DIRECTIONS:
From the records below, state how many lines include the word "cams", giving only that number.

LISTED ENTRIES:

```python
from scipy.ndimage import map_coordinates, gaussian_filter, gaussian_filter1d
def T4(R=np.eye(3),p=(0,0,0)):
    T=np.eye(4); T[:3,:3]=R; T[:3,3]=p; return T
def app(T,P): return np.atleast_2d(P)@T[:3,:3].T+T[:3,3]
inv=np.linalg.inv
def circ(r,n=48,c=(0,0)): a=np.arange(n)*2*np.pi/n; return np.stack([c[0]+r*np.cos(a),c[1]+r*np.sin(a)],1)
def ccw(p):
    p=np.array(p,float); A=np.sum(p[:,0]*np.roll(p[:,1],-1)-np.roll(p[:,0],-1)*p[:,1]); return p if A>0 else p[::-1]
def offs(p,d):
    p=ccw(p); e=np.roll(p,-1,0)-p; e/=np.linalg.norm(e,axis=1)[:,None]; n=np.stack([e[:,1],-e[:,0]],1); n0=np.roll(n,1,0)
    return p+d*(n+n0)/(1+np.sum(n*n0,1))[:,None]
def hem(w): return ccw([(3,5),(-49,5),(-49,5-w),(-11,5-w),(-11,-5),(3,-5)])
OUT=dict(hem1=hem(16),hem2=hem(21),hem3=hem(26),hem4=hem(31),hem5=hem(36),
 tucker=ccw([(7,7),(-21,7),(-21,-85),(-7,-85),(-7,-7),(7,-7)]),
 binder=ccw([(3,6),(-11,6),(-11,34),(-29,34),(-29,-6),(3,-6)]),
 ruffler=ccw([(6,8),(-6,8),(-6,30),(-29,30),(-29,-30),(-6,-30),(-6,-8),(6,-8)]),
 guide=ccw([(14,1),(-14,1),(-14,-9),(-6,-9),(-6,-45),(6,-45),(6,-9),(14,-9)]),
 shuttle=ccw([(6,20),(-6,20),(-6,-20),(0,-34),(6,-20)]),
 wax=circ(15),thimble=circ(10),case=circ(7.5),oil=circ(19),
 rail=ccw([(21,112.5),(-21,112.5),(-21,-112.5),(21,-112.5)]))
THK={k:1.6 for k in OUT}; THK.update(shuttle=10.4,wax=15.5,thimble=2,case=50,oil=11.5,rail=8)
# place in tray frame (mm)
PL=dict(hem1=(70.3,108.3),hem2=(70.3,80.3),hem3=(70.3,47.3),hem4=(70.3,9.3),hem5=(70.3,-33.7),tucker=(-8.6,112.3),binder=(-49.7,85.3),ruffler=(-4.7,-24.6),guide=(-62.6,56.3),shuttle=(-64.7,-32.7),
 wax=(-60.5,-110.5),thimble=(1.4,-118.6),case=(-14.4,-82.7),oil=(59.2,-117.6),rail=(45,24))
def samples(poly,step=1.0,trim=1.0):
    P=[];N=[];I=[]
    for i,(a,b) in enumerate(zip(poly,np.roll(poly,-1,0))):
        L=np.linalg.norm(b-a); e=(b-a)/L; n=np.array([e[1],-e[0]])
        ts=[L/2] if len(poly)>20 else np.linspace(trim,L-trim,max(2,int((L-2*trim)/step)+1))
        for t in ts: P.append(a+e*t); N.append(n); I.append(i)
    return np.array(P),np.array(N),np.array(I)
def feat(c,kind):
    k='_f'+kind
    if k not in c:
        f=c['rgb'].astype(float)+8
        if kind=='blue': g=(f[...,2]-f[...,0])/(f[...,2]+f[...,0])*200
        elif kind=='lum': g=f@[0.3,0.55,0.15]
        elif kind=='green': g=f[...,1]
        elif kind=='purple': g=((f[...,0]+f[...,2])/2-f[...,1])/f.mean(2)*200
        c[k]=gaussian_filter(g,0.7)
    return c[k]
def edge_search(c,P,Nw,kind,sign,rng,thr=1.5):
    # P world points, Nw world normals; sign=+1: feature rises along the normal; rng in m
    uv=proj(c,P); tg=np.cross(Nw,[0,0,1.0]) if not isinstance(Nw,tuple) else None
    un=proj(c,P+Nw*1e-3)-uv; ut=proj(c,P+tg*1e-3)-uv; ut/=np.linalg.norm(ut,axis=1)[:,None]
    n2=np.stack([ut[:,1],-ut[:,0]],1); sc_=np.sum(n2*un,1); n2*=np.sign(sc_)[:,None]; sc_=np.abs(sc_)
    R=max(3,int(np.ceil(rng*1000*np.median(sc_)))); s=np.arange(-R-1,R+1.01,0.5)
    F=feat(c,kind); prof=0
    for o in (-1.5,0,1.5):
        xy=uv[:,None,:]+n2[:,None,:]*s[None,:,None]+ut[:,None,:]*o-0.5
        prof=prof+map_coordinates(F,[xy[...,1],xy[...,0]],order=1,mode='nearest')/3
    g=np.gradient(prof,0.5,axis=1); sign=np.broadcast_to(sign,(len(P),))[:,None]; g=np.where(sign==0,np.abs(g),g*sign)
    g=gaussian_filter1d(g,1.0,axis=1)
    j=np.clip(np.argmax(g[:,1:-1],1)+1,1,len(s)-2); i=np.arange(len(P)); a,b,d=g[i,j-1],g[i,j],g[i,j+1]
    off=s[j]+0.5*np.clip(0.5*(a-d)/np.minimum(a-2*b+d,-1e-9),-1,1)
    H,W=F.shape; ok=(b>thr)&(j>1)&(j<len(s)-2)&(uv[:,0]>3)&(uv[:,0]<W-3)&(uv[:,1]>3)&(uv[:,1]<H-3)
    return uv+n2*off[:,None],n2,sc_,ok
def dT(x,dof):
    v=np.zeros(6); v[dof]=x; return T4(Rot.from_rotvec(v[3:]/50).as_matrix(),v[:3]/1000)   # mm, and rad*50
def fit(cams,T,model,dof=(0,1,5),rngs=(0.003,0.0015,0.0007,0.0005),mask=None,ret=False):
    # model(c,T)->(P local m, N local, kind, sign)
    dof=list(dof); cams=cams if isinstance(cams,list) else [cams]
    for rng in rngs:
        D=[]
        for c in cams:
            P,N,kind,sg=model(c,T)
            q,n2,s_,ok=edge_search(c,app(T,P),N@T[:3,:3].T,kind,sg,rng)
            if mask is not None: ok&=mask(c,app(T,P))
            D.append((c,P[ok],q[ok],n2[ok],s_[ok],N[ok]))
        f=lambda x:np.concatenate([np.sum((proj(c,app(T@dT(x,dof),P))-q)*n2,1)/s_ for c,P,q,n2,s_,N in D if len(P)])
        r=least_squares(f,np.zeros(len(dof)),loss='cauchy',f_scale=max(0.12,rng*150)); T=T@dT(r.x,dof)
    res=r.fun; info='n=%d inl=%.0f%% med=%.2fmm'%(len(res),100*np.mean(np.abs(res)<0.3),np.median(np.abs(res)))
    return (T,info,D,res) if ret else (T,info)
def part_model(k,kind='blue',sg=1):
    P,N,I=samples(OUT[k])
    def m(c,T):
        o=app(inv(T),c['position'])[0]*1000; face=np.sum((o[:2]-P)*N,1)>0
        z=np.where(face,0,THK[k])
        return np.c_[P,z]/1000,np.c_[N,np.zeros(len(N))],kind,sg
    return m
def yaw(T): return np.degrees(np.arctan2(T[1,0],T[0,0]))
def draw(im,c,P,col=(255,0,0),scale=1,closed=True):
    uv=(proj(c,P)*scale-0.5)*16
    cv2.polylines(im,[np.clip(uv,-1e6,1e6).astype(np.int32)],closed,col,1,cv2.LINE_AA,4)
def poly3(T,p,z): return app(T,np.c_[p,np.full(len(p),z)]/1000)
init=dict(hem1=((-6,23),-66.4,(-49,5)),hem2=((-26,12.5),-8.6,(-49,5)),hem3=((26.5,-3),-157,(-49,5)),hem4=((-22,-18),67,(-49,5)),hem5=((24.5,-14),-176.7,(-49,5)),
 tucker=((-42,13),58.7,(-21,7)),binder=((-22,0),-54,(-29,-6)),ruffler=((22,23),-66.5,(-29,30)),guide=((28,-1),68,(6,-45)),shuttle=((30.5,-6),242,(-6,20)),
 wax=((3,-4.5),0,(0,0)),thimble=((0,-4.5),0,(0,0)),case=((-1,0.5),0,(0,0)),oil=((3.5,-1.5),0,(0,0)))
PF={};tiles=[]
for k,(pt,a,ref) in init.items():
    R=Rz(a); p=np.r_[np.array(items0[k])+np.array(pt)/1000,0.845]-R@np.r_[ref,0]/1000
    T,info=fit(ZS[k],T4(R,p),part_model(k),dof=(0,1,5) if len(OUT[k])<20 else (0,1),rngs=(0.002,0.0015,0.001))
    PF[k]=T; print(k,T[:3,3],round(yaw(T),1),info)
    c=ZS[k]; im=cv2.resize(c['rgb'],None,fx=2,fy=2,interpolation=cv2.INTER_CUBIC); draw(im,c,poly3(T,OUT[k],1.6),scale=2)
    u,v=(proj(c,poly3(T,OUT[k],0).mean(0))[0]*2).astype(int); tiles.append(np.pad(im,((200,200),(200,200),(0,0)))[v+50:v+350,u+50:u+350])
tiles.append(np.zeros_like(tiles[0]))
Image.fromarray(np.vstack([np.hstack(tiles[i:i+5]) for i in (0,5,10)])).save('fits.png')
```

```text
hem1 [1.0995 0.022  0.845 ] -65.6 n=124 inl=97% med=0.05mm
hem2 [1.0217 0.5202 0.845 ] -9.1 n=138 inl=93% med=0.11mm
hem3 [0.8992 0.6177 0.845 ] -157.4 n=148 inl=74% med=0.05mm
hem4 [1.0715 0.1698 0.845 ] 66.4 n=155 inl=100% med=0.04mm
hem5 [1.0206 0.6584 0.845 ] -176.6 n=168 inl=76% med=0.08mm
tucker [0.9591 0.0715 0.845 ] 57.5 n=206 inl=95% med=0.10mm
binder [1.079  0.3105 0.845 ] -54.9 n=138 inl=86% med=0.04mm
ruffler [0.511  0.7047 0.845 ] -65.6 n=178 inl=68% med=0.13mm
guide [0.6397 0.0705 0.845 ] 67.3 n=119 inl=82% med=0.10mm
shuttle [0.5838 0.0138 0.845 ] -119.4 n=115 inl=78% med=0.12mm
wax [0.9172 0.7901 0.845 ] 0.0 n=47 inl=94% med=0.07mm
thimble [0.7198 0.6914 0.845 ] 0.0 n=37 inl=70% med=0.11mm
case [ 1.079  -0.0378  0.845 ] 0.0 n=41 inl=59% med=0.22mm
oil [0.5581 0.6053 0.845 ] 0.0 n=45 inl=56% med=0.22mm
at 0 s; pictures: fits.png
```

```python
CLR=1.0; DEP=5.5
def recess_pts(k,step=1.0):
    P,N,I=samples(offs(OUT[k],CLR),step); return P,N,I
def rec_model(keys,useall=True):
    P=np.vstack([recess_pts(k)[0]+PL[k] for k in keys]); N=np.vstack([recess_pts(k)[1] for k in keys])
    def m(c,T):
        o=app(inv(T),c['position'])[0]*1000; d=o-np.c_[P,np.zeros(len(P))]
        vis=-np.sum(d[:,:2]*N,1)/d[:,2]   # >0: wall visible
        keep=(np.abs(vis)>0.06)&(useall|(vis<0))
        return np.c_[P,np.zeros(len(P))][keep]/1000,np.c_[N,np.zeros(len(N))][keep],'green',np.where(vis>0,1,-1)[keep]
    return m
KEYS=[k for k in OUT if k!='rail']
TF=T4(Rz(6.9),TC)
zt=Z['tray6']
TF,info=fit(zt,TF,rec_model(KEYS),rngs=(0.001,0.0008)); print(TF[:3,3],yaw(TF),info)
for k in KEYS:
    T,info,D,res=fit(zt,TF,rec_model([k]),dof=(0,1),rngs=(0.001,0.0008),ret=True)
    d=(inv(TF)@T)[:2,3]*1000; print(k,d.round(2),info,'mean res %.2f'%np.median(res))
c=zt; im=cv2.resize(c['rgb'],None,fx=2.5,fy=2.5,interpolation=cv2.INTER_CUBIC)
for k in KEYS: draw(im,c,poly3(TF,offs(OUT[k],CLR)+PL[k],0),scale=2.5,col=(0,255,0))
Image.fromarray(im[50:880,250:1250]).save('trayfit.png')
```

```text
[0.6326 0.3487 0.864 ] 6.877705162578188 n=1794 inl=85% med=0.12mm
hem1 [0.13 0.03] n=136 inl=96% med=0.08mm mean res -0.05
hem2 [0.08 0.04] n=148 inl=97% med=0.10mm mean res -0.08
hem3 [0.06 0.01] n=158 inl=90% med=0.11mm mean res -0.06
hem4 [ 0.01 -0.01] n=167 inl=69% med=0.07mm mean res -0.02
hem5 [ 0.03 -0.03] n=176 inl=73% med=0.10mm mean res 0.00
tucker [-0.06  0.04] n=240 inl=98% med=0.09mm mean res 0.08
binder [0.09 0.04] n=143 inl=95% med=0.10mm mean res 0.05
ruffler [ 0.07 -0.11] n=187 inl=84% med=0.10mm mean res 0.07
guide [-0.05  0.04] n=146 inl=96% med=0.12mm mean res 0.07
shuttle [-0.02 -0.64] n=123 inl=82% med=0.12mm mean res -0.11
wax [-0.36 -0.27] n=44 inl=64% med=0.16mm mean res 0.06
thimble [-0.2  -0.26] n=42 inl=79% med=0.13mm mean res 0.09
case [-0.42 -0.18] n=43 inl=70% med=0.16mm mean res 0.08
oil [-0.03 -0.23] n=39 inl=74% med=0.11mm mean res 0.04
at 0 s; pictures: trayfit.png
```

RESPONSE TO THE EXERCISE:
3